For the first time, a major scientific study has confirmed what cannabis advocates have known for decades: that cannabis can be a safe and effective palliative treatment in patients suffering from the debilitating effects of cancer.
The article, “Prospective Analysis Of Safety And Efficacy Of Medical Cannabis In Large Unselected Population Of Patients With Cancer” just published in the European Journal of Internal Medicine, studied thousands of cancer patients at Tikun Olam's clinics in Israel.
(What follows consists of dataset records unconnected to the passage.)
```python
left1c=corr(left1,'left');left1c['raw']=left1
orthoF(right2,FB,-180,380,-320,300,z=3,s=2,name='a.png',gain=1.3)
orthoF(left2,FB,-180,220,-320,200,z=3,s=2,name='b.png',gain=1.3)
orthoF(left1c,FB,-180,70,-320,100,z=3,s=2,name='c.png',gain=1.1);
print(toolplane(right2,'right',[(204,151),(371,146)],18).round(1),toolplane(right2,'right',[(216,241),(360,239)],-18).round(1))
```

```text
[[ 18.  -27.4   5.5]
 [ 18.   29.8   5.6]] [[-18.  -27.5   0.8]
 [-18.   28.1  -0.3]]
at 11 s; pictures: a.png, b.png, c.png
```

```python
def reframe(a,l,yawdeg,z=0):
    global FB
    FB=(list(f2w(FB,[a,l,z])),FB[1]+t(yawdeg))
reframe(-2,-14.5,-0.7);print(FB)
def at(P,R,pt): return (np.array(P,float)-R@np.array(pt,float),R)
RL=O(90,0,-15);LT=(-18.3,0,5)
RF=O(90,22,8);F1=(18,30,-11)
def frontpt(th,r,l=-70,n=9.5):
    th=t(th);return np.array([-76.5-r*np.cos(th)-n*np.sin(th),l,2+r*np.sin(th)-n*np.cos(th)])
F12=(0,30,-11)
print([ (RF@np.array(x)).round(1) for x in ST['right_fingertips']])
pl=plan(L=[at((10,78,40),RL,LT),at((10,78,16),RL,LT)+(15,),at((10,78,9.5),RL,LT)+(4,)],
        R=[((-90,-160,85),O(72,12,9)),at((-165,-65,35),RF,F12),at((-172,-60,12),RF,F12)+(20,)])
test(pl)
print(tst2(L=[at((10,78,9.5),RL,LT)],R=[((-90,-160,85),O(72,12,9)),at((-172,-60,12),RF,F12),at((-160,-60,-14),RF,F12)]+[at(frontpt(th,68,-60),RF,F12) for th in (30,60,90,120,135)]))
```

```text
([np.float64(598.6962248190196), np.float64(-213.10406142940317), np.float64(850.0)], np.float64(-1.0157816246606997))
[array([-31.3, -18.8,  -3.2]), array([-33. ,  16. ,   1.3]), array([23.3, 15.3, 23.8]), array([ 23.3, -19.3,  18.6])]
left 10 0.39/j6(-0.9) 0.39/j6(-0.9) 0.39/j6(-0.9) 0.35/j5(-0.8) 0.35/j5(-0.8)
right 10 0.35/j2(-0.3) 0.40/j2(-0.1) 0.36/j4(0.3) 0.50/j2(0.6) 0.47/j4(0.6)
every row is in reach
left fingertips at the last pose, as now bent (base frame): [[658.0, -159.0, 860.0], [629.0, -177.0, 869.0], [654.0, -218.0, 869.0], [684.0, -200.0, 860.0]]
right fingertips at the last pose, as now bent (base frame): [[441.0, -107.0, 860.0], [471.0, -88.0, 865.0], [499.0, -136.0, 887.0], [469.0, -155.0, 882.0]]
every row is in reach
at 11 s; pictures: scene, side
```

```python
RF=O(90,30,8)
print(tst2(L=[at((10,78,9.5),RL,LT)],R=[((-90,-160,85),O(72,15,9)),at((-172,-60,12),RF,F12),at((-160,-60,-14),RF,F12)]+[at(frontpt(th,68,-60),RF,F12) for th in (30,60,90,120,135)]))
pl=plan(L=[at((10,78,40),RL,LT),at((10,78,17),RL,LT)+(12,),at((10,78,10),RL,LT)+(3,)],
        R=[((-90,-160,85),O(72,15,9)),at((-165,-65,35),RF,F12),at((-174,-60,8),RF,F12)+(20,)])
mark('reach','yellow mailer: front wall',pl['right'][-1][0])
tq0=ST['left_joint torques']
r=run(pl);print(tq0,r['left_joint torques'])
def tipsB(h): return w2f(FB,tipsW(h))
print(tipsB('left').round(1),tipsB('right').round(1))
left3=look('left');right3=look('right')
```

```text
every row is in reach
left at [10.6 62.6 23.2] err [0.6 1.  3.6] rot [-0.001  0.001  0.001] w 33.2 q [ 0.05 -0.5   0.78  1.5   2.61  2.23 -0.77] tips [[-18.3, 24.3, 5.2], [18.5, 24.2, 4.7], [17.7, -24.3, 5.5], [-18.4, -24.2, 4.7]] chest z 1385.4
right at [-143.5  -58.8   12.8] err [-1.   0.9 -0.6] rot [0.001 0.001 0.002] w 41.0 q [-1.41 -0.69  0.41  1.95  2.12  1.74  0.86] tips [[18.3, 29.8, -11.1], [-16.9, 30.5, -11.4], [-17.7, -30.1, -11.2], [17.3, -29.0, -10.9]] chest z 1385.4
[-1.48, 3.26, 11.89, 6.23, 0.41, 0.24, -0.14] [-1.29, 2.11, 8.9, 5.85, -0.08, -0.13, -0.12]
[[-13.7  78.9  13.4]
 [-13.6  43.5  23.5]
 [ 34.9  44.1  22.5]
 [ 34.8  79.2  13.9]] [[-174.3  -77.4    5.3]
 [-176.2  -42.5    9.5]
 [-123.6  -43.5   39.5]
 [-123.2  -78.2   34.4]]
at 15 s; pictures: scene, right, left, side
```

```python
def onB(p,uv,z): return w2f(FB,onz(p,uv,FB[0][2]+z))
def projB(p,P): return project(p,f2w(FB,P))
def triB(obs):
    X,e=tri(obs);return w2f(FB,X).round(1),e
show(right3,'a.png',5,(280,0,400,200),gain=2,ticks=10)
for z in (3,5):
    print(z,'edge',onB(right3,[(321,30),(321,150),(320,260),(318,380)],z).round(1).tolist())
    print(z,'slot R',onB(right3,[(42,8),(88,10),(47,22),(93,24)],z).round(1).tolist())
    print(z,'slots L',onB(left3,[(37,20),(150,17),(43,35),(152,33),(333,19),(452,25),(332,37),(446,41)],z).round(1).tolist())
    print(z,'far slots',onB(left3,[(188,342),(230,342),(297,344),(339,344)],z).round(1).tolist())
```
Tikun Olam, a leading cannabis brand in Israel and globally, has been operating as a commercial venture for over 10 years researching, developing and providing efficacious, data-based cannabis treatments to help sufferers.
As Tikun Olam’s products have been used since 2010 in ongoing clinical trials in Israel’s regulated medical cannabis market, it's no wonder they were a part of this recent study as well.
Many cannabis investors may already be familiar with Tikun Olam from the company's partnerships with MariMed Inc. (OTC:MRMD) in the U.S. and MedReleaf Corp. (TSX:LEAF) (OTC:MEDFF) in Canada.
The patients in the study were prescribed cannabis for their “malignancy-related symptoms,” mainly sleep problems, pain, nausea, and decreased appetite. All patients were prescribed one or more of Tikun Olam’s proprietary cannabis strains, which were developed to address specific symptoms. Overall, the study encompassed 2,970 cancer patients, with an average age of 60, and treated between the years 2015 and 2017.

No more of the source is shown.